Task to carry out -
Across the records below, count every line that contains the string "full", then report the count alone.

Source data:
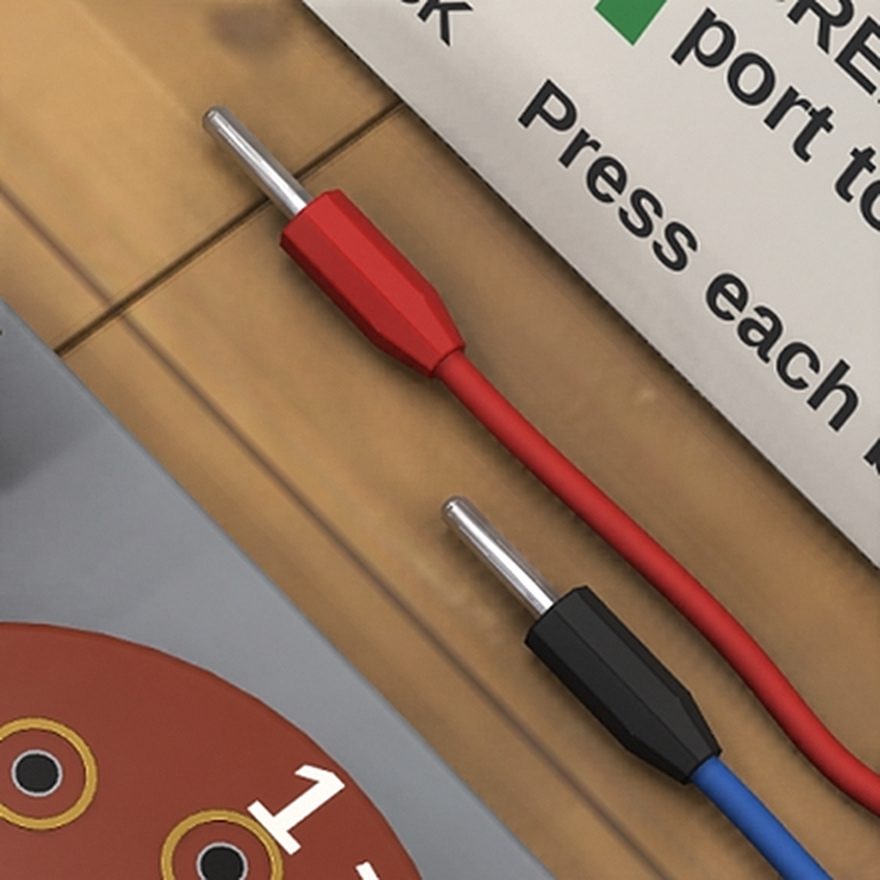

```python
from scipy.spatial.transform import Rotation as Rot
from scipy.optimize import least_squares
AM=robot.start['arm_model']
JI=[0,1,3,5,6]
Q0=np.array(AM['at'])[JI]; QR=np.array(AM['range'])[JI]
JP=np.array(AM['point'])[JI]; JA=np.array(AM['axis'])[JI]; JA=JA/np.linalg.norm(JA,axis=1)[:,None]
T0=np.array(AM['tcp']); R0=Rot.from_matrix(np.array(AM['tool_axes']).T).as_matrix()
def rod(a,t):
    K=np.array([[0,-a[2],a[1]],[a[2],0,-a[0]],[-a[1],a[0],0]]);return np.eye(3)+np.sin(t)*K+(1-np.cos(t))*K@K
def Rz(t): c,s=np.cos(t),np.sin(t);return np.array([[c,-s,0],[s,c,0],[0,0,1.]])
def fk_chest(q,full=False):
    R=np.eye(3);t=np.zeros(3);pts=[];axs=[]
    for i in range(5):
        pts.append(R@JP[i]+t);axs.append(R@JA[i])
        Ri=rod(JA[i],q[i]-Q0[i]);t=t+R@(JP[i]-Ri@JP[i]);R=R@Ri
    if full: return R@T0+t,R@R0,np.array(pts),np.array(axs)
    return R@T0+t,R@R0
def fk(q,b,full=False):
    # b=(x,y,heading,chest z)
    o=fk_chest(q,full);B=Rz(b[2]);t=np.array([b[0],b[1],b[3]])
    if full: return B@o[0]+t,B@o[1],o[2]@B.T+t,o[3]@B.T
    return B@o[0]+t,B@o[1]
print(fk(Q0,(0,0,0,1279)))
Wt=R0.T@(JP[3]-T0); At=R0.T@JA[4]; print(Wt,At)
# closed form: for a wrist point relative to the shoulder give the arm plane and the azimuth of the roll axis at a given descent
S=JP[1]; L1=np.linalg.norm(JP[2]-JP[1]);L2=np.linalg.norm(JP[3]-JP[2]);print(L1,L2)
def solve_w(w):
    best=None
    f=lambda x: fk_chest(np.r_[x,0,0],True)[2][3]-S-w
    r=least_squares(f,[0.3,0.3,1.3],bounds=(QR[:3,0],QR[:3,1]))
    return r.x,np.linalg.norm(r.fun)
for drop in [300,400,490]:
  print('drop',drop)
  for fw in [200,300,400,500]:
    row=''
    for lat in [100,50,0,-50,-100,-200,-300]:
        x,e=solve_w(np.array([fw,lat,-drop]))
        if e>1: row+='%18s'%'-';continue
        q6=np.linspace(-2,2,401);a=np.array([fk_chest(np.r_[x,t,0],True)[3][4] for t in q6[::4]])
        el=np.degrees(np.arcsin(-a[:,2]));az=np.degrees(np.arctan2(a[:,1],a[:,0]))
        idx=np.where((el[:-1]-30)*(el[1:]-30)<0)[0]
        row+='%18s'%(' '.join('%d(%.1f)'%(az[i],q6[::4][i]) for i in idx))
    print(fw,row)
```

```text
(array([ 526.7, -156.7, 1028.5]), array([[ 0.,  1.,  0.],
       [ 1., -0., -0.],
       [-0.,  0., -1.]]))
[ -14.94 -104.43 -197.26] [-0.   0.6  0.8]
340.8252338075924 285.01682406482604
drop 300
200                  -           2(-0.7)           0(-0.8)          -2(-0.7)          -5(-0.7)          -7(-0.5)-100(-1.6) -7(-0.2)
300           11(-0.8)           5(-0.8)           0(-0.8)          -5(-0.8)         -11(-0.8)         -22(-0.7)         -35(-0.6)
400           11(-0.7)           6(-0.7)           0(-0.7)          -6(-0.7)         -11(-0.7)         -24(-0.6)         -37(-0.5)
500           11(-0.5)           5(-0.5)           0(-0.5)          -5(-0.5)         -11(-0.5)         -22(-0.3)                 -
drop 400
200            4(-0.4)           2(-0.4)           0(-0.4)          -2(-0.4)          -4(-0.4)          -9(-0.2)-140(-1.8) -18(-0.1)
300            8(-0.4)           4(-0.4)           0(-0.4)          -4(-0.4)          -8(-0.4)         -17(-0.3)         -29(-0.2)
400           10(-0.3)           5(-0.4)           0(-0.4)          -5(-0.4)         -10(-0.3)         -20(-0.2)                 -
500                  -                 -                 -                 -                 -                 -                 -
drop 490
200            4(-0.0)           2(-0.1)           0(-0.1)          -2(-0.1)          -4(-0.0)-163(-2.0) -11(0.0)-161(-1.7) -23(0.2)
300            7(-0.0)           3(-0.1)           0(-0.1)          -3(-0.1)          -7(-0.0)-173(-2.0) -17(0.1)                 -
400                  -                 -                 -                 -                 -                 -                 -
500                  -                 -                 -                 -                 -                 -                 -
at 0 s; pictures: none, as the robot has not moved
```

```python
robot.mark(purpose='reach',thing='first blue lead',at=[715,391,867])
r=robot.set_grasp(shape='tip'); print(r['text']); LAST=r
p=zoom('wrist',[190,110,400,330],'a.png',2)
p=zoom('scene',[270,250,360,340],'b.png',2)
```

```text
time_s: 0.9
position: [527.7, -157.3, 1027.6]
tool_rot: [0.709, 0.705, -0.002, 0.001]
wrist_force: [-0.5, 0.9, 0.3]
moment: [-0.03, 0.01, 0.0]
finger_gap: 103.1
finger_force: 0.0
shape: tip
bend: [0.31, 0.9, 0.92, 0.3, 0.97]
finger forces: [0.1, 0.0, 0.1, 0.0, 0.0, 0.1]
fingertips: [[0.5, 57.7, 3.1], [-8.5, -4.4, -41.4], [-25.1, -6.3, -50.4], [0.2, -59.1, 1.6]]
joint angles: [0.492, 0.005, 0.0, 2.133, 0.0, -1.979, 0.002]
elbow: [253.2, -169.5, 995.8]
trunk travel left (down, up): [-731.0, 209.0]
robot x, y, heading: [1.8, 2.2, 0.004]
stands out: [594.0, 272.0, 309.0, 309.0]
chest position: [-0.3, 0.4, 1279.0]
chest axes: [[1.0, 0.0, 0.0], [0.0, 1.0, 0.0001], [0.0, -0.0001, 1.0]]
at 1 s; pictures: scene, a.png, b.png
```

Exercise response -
5